Carsten Föhlisch

Muster-Widerrufsbelehrung für den Online-Handel


Seit 1.9.2002 gibt es für Online-Händler die Möglichkeit, eine vom Bundesjustizministerium (BMJ) entworfene Muster-Widerrufsbelehrung zu verwenden und so in jedem Fall die gesetzlichen Anforderungen einzuhalten.

Nachdem bereits zum 31.7.2002 die bislang sechsmonatige Widerrufsfrist im Falle fehlender oder unvollständiger Belehrung über das Widerrufsrecht mit der Möglichkeit einer Nachbelehrung aufgehoben wurde (Änderung des § 355 BGB, BGBl. I Nr. 53 v. 31.7.2002, S. 2857, abrufbar unter: http://217.160.60.235/BGBL/bgbl1f/bgbl102s2850.pdf), wurde am 2.8.2002 auch die vom BMJ erlassene Zweite Verordnung zur Änderung der BGB-Informationspflichten-Verordnung im BGBl. veröffentlicht, die eine Muster-Widerrufs- und Rückgabebelehrung enthält. Die Verordnung trat am 1.9.2002 in Kraft.

Die Muster-Belehrungen decken alle Modalitäten ab, insb. auch den nach § 357 Abs. 3 BGB erforderlichen und unbedingt zu empfehlenden Hinweis auf möglichen Wertersatz, Abwälzung der Rücksendekosten bei Bestellungen bis 40  und zusätzlich erforderliche Hinweise bei finanzierten Geschäften. In Gestaltungshinweisen wird die Anwendung erklärt.

Nach dem neuen § 14 Abs. 1 und Abs. 2 BGB-InfoV genügt eine Belehrung den gesetzlichen Anforderungen des § 355 Abs. 2 bzw. § 356 Abs. 1 Satz 2 Nr. 1 BGB, wenn das vorgeschlagene Muster verwendet wird.

Im Zusammenhang mit der jüngsten Rspr. des OLG Frankfurt/M. und des OLG Karlsruhe gibt es nun etwas mehr Rechtssicherheit für Online-Händler: Klar ist, dass ein Link auf das Widerrufsrecht vor Abgabe der verbindlichen Bestellung nicht genügt, sondern dass der Online-Kunde den Hinweis auf das Widerrufsrecht zwangsläufig lesen muss (sog. "Tunnelseite" im Bestellablauf, zuletzt OLG Karlsruhe, U. v. 27.3.2002 - 6 U 200/01), MMR 2002, 618 [in diesem Heft]. Eine Belehrung nach Abgabe der Bestellung ist möglich, das 14-tägige Widerrufs- bzw.
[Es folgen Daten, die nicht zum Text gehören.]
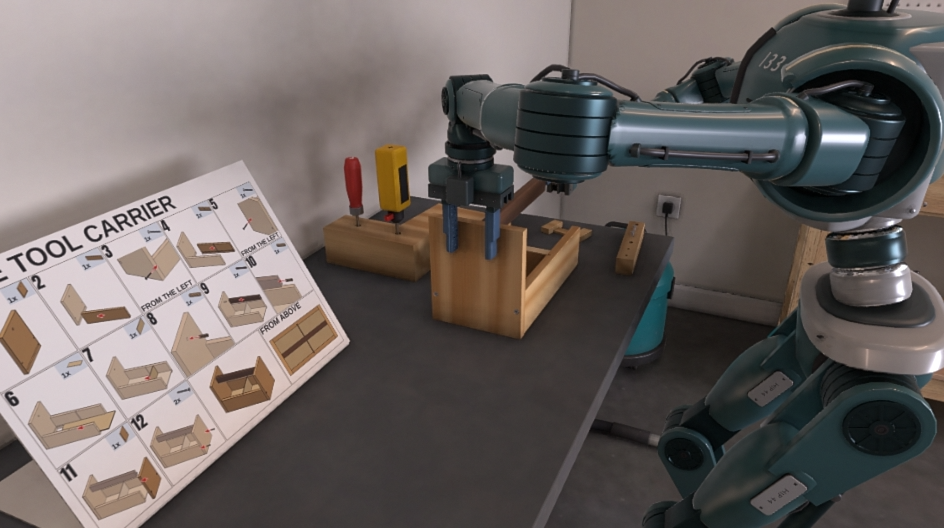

Rückgaberecht verlängert sich dann auf einen Monat (§ 355 Abs. 2 Satz 2 BGB n.F.). Verwendet der Händler den vorgeschlagenen Text, entspricht die Belehrung auch inhaltlich den gesetzlichen Vorgaben. Das Muster kann freiwillig verwendet werden, die im Vorfeld diskutierte Verordnung der obligatorischen Verwendung wurde aufgegeben.

Interessant ist in diesem Zusammenhang der Gestaltungshinweis 7 der Muster-Widerrufsbelehrung: Hier wird mit dem Text "Ihr Widerrufsrecht erlischt vorzeitig, wenn Ihr Vertragspartner mit der Ausführung der Dienstleistung mit Ihrer ausdrücklichen Zustimmung vor Ende der Widerrufsfrist begonnen hat oder Sie diese selbst veranlasst haben (z.B. durch Download etc.)" Stellung bezogen zu der streitigen Frage, ob Softwaredownloads Dienstleistungen oder Warenlieferungen sind. Das BMJ ordnet diese Fallgruppe unter § 312d Abs. 3 BGB ein, andere sehen darin eine Sachlieferung. Zumindest von staatlicher Stelle wird nichts gegen einen Ausschluss des Widerrufsrechtes bei Softwaredownloads eingewendet werden.